I got an email from a reader that made a great point about Ackman’s Borders (BGP) transactions that says a bit more about the current lending environment.
Here is the body of the email:
“It is very possible that since banks have cut their traditional margin lending lines to hedge funds and this is a way to get around the issue.
The only benefit of a total return swap is that it employs leverage, the same sort of leverage banks were providing hedge funds before the credit freeze.
My best guess would be that Ackman has found a way to borrow money through the banks swap lines which allows him access to capital he was unable to tap through his regular margining of assets……”

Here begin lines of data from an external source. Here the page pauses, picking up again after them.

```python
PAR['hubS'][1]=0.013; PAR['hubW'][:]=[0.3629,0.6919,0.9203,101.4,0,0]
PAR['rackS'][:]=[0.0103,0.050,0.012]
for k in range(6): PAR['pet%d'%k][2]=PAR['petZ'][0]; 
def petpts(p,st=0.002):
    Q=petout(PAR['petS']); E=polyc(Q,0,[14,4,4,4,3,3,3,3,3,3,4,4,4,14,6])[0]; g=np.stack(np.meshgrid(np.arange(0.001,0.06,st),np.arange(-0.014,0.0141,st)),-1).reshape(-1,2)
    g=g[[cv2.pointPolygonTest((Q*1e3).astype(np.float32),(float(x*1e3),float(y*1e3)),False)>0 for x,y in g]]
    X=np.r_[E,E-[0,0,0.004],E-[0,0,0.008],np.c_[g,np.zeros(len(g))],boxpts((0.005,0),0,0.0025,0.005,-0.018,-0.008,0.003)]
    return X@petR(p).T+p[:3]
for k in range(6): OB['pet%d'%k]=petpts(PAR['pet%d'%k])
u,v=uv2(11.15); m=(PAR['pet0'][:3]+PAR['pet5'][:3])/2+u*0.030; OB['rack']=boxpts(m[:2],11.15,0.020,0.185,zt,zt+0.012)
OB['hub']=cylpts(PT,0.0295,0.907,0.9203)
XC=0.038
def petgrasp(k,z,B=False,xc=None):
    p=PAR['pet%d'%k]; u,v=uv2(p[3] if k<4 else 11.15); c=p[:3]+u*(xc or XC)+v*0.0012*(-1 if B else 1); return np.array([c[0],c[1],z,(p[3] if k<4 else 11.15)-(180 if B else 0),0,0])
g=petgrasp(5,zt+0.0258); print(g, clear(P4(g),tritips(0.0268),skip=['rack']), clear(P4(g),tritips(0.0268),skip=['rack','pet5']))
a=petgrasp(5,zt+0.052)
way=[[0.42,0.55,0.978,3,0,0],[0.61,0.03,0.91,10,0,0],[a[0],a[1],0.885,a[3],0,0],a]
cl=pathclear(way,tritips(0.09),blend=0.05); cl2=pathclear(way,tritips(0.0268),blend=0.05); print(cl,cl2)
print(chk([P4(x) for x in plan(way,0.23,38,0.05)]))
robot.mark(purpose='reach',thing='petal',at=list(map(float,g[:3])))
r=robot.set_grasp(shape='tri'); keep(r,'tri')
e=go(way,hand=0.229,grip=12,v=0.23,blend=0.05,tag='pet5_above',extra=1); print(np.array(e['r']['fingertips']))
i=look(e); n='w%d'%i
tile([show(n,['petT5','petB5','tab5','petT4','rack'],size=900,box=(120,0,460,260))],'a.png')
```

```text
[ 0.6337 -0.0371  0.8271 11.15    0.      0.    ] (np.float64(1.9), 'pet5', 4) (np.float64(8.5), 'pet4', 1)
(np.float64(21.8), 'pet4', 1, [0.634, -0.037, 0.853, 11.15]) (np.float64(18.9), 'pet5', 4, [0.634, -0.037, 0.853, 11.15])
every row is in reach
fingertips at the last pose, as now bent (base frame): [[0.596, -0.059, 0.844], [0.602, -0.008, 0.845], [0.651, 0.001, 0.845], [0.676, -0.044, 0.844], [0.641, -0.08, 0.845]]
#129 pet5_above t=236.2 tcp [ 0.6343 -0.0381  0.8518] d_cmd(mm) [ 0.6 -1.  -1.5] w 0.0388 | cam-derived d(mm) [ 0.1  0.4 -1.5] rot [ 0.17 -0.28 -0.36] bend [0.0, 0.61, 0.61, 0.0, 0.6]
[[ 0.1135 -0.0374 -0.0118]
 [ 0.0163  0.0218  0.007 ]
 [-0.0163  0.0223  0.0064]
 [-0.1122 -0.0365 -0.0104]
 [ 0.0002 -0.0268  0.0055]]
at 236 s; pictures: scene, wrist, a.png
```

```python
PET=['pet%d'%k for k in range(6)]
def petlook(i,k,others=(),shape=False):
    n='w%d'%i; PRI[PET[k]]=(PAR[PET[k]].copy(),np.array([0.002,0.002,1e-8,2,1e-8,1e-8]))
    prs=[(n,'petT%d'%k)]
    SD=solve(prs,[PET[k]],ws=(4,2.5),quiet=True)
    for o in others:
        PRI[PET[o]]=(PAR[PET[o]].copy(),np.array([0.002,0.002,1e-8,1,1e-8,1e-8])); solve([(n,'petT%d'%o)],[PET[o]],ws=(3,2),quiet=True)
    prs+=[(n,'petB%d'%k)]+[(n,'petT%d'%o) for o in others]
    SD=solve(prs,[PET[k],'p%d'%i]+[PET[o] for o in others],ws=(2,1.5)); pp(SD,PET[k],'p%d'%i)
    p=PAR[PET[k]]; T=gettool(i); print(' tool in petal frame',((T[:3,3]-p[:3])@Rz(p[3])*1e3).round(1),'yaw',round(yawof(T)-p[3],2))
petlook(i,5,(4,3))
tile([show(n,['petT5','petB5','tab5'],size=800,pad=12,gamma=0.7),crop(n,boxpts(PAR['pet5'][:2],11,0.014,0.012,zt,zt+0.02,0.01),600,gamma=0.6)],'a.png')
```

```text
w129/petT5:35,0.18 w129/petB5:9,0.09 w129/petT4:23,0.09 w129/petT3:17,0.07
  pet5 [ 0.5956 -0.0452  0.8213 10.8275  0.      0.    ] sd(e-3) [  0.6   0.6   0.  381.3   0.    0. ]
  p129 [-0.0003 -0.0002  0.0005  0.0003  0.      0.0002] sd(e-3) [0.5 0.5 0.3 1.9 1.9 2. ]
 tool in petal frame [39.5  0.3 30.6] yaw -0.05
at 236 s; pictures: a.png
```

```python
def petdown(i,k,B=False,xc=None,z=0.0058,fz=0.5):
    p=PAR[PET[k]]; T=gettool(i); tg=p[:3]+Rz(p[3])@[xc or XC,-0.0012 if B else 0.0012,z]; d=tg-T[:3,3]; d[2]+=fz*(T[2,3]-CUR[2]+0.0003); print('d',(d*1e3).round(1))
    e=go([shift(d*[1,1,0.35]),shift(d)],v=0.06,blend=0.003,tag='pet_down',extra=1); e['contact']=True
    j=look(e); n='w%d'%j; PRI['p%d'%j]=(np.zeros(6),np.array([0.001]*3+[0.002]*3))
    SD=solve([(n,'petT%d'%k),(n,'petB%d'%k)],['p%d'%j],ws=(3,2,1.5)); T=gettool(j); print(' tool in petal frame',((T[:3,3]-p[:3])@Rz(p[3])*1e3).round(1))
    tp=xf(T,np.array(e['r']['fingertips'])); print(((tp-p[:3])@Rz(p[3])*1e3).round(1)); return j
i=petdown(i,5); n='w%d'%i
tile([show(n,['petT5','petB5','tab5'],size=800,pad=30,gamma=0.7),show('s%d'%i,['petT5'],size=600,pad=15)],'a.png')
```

Dave (last name omitted for privacy)
Now, I have no idea what a guy like Ackman pays for a margin line, but I am sure his borrowing cost has gone up like everyone else’s. For the swaps, he is paying $.03 cents per share commission and interest only on any “negative” performance in the shares. For this he is giving up taking profits (if there are any) and dividends until 2009 when the swaps are settled.
Ackman now is able to build his position (although the swaps represent non-voting shares since he does not actually “own” them) without the cash outlay that would be required normally OR a high interest margin payment.
It also says that while he now has a 24% “economic interest” in the company he may begin to push hard for an agenda.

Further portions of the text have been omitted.